No sooner had Bethany uttered the words than her cheeks turned an electrifying shade of pink. “I mean my bed. Alone. To sleep,” she added with an almost desperate note in her voice.
Peter let her off the hook. “Relax, Bethany. I didn’t take that to be an invitation.”
She was relieved, and yet…not so relieved. “Why not?” she demanded. “Do you find me unattractive?”
He looked at her. “If anyone could pull me out of my workaholic state, it would be you.” He paused, adding, “As long as you promised not to launch into another debate in the middle of a heated embrace.”
Flustered and pleased, Bethany was at a loss for words. She didn’t want to encourage him.
Yet if she were being totally honest with herself, she didn’t want to completely discourage him, either.
MARIE FERRARELLA
This USA TODAY bestselling and RITA® Award-winning author has written more than one hundred and fifty novels, some under the name Marie Nicole. Her romances are beloved by fans worldwide.
Dear Reader,
Welcome to the first book of the Wilder saga, featuring two brothers, two sisters and a hospital.
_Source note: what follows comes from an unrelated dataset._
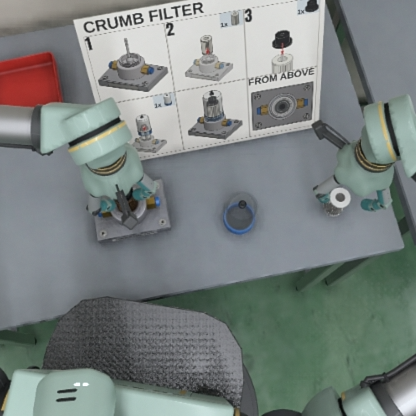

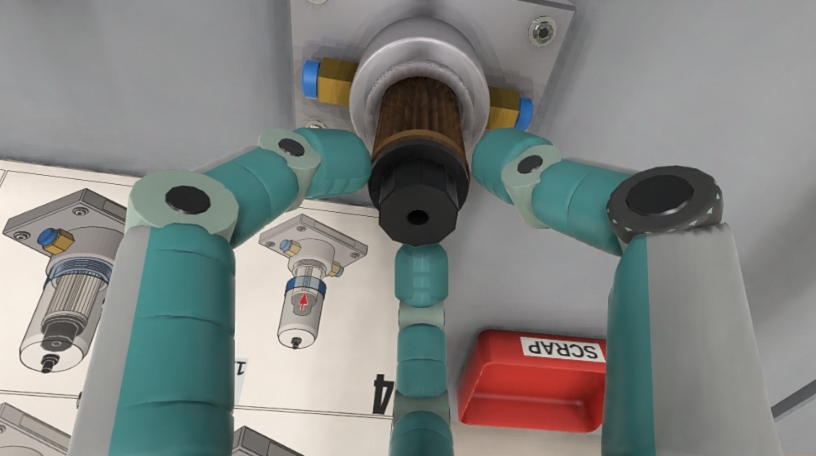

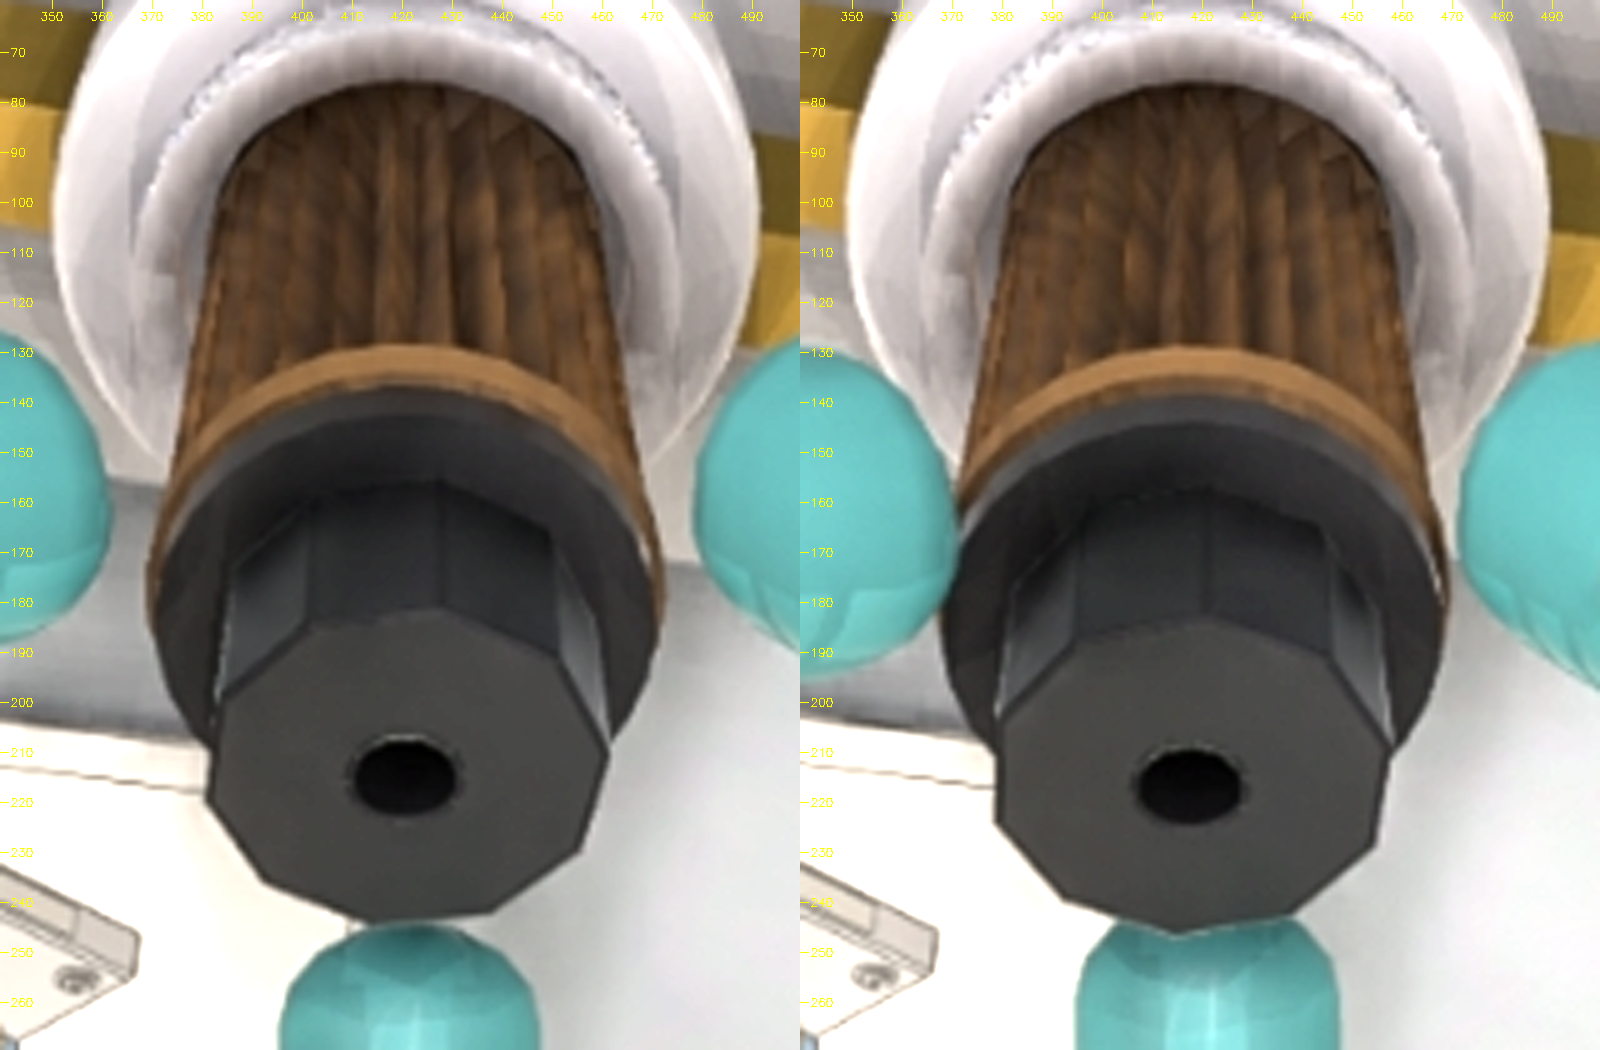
We first meet the siblings at a sad occasion, the funeral of their father, Dr James Wilder, a man much loved by the community. James was an old-fashioned kind of doctor, and “his” hospital, Walnut River General, has attracted a handful of excellent doctors, two of whom are Peter Wilder and his younger sister, Ella.
This is Peter’s book. The forty-year-old doctor is a carbon copy of his father and, with his father’s passing, he finds himself suddenly filling shoes he feels can never be filled. He also finds himself in the middle of a battle. A major conglomerate is trying to initiate a hospital takeover, and size and money are on its side. The conglomerate also has Bethany Holloway, the newest member of the hospital’s board of directors, a smart, driven woman who thinks Peter is standing in the way of progress and the future. Battle lines are drawn, then blurred as each finds themselves also involved in a war of emotions, because the immovable object and the irresistible force are very drawn to one another.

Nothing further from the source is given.